The artificial boundaries after the British and French carved up the region are increasingly irrelevant.

sykes-picot map of 1916

Sykes-Picot map of 1916: “A” goes to France, “B” to Britain. Image from the National Archives / Public Domain.

By David P. Hamilton | The Rag Blog | June 29, 2015

“One day during the [Versailles] Peace Conference [ending WWI], Arnold Toynbee, an adviser to the British delegation, had to deliver some papers to the prime minister. “Lloyd George had forgotten my presence and had begun to think aloud. ‘Mesopotamia, yes, oil, irrigation, we must have Mesopotamia; Palestine, yes, the Holy Land, Zionism, we must have Palestine; Syria, h’m, what is there in Syria? Let the French have that.’”
Paris 1919 by Margaret MacMillan, p. 381

It took more than the musings of British Prime Minister Lloyd George to make it happen, but that’s more or less how the current countries of the Middle East were created. Their boundaries were essentially drawn by the British and French after WWI to suit their own interests.
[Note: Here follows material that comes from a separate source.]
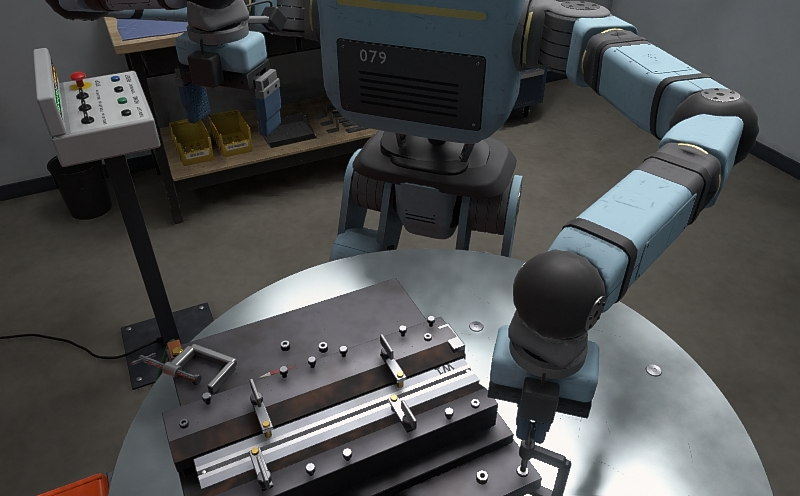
The Ottoman Empire, having joined the wrong side in the war, was being dismembered by the victorious European colonialists. The British forces occupied Baghdad and controlled the valleys of the Tigres and Euphrates Rivers. Hence, they got the oil, which they knew to be there in abundance, plus Palestine for sentimental reasons. The French got the leftovers, primarily the coastal regions where the French-speaking Maronite Christians lived plus a bunch of desert to the east.